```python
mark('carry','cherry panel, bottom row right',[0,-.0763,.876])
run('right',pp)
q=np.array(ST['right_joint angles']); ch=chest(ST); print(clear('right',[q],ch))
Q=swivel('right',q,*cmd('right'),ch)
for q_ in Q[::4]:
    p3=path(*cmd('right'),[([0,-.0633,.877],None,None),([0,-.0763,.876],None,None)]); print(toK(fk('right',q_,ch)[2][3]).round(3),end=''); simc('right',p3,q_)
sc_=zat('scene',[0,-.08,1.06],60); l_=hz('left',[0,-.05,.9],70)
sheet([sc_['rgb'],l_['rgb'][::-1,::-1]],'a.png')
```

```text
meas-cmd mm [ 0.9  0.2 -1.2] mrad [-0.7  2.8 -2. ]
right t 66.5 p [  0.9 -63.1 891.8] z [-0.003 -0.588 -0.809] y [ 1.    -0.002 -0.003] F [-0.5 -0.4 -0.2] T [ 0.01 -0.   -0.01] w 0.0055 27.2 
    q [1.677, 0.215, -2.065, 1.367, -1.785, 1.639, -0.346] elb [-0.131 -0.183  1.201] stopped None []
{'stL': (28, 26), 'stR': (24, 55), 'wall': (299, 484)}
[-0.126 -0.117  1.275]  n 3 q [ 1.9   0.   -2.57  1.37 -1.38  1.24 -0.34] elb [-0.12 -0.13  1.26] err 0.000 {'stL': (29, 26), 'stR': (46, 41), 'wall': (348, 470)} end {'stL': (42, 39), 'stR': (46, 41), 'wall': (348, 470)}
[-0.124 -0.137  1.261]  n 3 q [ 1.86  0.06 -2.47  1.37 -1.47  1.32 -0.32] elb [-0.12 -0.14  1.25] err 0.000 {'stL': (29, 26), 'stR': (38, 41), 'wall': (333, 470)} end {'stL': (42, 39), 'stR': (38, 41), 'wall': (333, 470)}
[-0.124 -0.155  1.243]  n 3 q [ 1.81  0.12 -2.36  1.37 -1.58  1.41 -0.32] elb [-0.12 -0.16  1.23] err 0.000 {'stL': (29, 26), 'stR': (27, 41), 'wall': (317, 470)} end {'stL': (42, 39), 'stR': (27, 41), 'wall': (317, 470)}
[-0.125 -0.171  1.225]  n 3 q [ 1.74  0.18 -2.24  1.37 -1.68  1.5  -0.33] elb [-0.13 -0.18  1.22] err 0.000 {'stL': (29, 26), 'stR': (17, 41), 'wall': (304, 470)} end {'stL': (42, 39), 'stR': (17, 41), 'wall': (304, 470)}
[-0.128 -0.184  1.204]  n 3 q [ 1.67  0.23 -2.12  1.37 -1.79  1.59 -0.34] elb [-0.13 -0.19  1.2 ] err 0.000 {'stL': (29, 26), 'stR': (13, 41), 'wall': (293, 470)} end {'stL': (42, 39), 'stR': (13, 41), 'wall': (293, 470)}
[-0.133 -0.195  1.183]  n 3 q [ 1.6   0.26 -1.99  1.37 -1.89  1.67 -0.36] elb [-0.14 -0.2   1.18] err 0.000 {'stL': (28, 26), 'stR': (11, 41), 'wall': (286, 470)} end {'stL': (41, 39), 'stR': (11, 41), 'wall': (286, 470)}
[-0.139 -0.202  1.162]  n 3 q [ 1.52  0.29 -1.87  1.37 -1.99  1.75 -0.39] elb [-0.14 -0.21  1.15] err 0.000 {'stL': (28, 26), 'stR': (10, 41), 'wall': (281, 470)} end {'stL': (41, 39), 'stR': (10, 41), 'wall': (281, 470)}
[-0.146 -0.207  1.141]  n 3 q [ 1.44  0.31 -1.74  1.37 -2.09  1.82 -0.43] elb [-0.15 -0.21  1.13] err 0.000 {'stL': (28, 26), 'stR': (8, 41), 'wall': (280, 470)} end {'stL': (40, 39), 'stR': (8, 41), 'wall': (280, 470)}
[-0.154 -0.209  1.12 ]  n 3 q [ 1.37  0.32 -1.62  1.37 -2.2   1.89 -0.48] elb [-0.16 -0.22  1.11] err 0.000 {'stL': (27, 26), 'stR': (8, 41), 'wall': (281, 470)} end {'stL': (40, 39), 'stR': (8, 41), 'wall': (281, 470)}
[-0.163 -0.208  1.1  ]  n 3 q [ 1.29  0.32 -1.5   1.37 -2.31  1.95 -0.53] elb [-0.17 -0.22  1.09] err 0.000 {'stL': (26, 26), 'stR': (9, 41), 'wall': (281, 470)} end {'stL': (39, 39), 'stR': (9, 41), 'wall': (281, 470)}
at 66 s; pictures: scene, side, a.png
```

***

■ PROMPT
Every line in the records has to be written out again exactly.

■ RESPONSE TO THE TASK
```python
mark('carry','cherry panel, bottom row right',[0,-.0763,.876])
run('right',pp)
q=np.array(ST['right_joint angles']); ch=chest(ST); print(clear('right',[q],ch))
Q=swivel('right',q,*cmd('right'),ch)
for q_ in Q[::4]:
    p3=path(*cmd('right'),[([0,-.0633,.877],None,None),([0,-.0763,.876],None,None)]); print(toK(fk('right',q_,ch)[2][3]).round(3),end=''); simc('right',p3,q_)
sc_=zat('scene',[0,-.08,1.06],60); l_=hz('left',[0,-.05,.9],70)
sheet([sc_['rgb'],l_['rgb'][::-1,::-1]],'a.png')
```

```text
meas-cmd mm [ 0.9  0.2 -1.2] mrad [-0.7  2.8 -2. ]
right t 66.5 p [  0.9 -63.1 891.8] z [-0.003 -0.588 -0.809] y [ 1.    -0.002 -0.003] F [-0.5 -0.4 -0.2] T [ 0.01 -0.   -0.01] w 0.0055 27.2 
    q [1.677, 0.215, -2.065, 1.367, -1.785, 1.639, -0.346] elb [-0.131 -0.183  1.201] stopped None []
{'stL': (28, 26), 'stR': (24, 55), 'wall': (299, 484)}
[-0.126 -0.117  1.275]  n 3 q [ 1.9   0.   -2.57  1.37 -1.38  1.24 -0.34] elb [-0.12 -0.13  1.26] err 0.000 {'stL': (29, 26), 'stR': (46, 41), 'wall': (348, 470)} end {'stL': (42, 39), 'stR': (46, 41), 'wall': (348, 470)}
[-0.124 -0.137  1.261]  n 3 q [ 1.86  0.06 -2.47  1.37 -1.47  1.32 -0.32] elb [-0.12 -0.14  1.25] err 0.000 {'stL': (29, 26), 'stR': (38, 41), 'wall': (333, 470)} end {'stL': (42, 39), 'stR': (38, 41), 'wall': (333, 470)}
[-0.124 -0.155  1.243]  n 3 q [ 1.81  0.12 -2.36  1.37 -1.58  1.41 -0.32] elb [-0.12 -0.16  1.23] err 0.000 {'stL': (29, 26), 'stR': (27, 41), 'wall': (317, 470)} end {'stL': (42, 39), 'stR': (27, 41), 'wall': (317, 470)}
[-0.125 -0.171  1.225]  n 3 q [ 1.74  0.18 -2.24  1.37 -1.68  1.5  -0.33] elb [-0.13 -0.18  1.22] err 0.000 {'stL': (29, 26), 'stR': (17, 41), 'wall': (304, 470)} end {'stL': (42, 39), 'stR': (17, 41), 'wall': (304, 470)}
[-0.128 -0.184  1.204]  n 3 q [ 1.67  0.23 -2.12  1.37 -1.79  1.59 -0.34] elb [-0.13 -0.19  1.2 ] err 0.000 {'stL': (29, 26), 'stR': (13, 41), 'wall': (293, 470)} end {'stL': (42, 39), 'stR': (13, 41), 'wall': (293, 470)}
[-0.133 -0.195  1.183]  n 3 q [ 1.6   0.26 -1.99  1.37 -1.89  1.67 -0.36] elb [-0.14 -0.2   1.18] err 0.000 {'stL': (28, 26), 'stR': (11, 41), 'wall': (286, 470)} end {'stL': (41, 39), 'stR': (11, 41), 'wall': (286, 470)}
[-0.139 -0.202  1.162]  n 3 q [ 1.52  0.29 -1.87  1.37 -1.99  1.75 -0.39] elb [-0.14 -0.21  1.15] err 0.000 {'stL': (28, 26), 'stR': (10, 41), 'wall': (281, 470)} end {'stL': (41, 39), 'stR': (10, 41), 'wall': (281, 470)}
[-0.146 -0.207  1.141]  n 3 q [ 1.44  0.31 -1.74  1.37 -2.09  1.82 -0.43] elb [-0.15 -0.21  1.13] err 0.000 {'stL': (28, 26), 'stR': (8, 41), 'wall': (280, 470)} end {'stL': (40, 39), 'stR': (8, 41), 'wall': (280, 470)}
[-0.154 -0.209  1.12 ]  n 3 q [ 1.37  0.32 -1.62  1.37 -2.2   1.89 -0.48] elb [-0.16 -0.22  1.11] err 0.000 {'stL': (27, 26), 'stR': (8, 41), 'wall': (281, 470)} end {'stL': (40, 39), 'stR': (8, 41), 'wall': (281, 470)}
[-0.163 -0.208  1.1  ]  n 3 q [ 1.29  0.32 -1.5   1.37 -2.31  1.95 -0.53] elb [-0.17 -0.22  1.09] err 0.000 {'stL': (26, 26), 'stR': (9, 41), 'wall': (281, 470)} end {'stL': (39, 39), 'stR': (9, 41), 'wall': (281, 470)}
at 66 s; pictures: scene, side, a.png
```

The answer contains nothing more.